Я пожал ему на прощание руку:
— Всегда жду в гости, сударь. Рад был познакомиться.
— Мы все очень любили вашего покойного дедушку, — вздохнул он. — Ко мне тоже как-нибудь заходите.
Проводив почтенного старичка, я сел было за стол, но вдруг в дверь опять постучали: ровно три раза — не слишком громко и не слишком тихо, с равными промежутками. Я уже был не в состоянии вставать ради этих незваных гостей. Вчера один, сегодня двое! Не контора, а проходной двор какой-то.
— Дверь открыта, — крикнул я. — Входите, пожалуйста.

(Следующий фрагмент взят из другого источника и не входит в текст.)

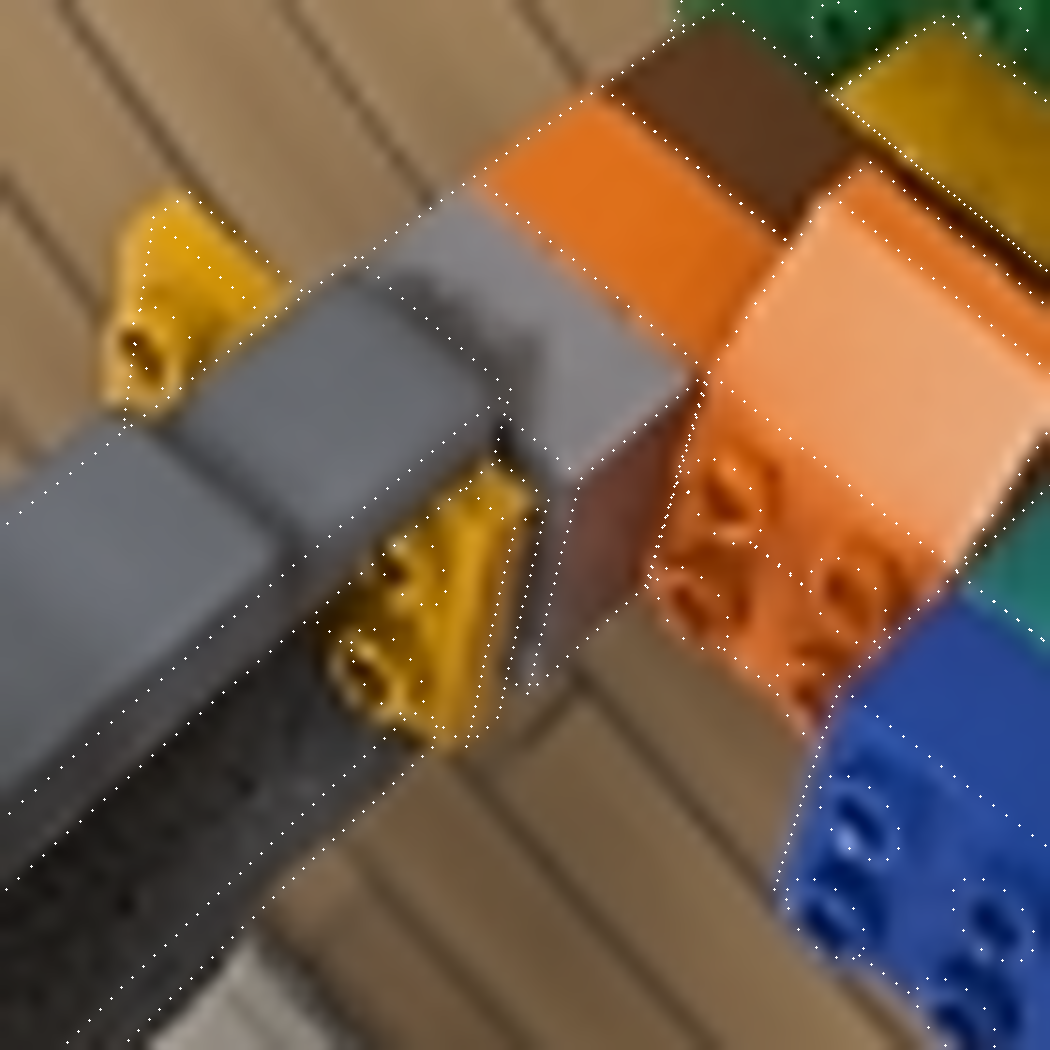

Вошел бледный, но очень красивый человек с мягкими каштановыми волосами. На носу у него были круглые очки в тонкой металлической оправе, а в руках — огромный пакет, завернутый в блестящую ярко-зеленую, как голова селезня, бумагу. Человек направился прямо к моему столу.
Протянув мне руку, он произнес:
— Добрый вечер. Надеюсь, я вас не побеспокоил. Прошу простить за то, что явился без предупреждения. Но мсье Жакоб так настаивал, чтобы я увиделся с вами, что мне пришлось рассудить так: если я зайду к вам по пути и оставлю этот пакет, то это не будет большим неудобством для вас.
Ну и противным он оказался! У него были отвратительные потные ладошки, а когда он говорил, то смотрел не мне в глаза, а как бы мимо них, по касательной, на мои виски, время от времени облизывая верхнюю губу. При этом у него был очень приятный, звучный голос, и выговаривал слова он безупречно. Эта безупречность доходила до того, что делалось скучно его слушать. Казалось, обычный человек не может так разговаривать, и все вместе в сочетании с его точеной фигурой создавало впечатление, что это — робот. Если бы мне нужно было дать ему имя, я бы назвал его Человек-Робот, и никак иначе. Однако его давно уже назвали без меня, а мне оставалось только догадаться, кто он такой.